We’ve just started the third weekend of having 2son at home.

2son himself has been fine back at home. On the first weekend he went to CATE, on his second visit home he didn’t but he has been quite chirpy and chatty although clearly revelling in not being monitored quite so heavily.

This time we have a multi-coloured timetable for his actions until his return on Monday afternoon, which includes him making a pudding and washing up, as well as getting up at 9 o’clock every morning. He’s already said he has no intention of following it but we will have a go.

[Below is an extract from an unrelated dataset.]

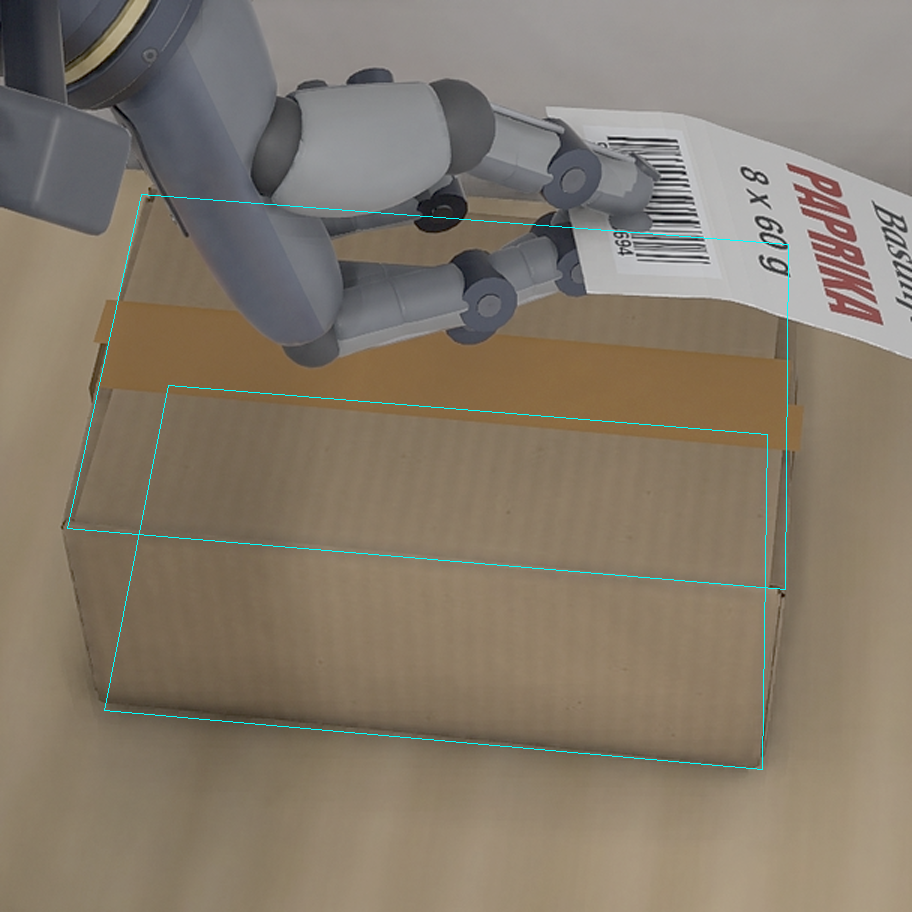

It’s the other two I’m really worried about. Five minutes after they walk in through the front door two or three of us are arguing and I don’t honestly see a way out. 3son is very aware that he’s older than 4son and glories in telling him what to do which naturally upsets 4son. 3son is also still incredibly argumentative, very pre-teen but I am losing patience with him.

He jests that I brought him up to speak his own mind and be stubborn which is true. What he doesn’t mention is being brought up to be considerate towards other people and to make compromises, to not always do just what you want to do. Yesterday I said to both of them that they need to think about how we are going to resolve this as I don’t want it to continue for the next five years or so.

One of the issues has been that over the last two or three years as all this developed I started losing my energy and motivation and gradually diminished taking them out in the evenings and at weekends. As they got older they naturally became more able to not need to go out every single day and as I had been taking children out every single day for 15 odd years I revelled in the ability to stay in for 24 hours. I’ve now gone too far the other way and need to put effort into dragging them out more so that at least we’re arguing about something different rather than computer/homework/Wii/Lego.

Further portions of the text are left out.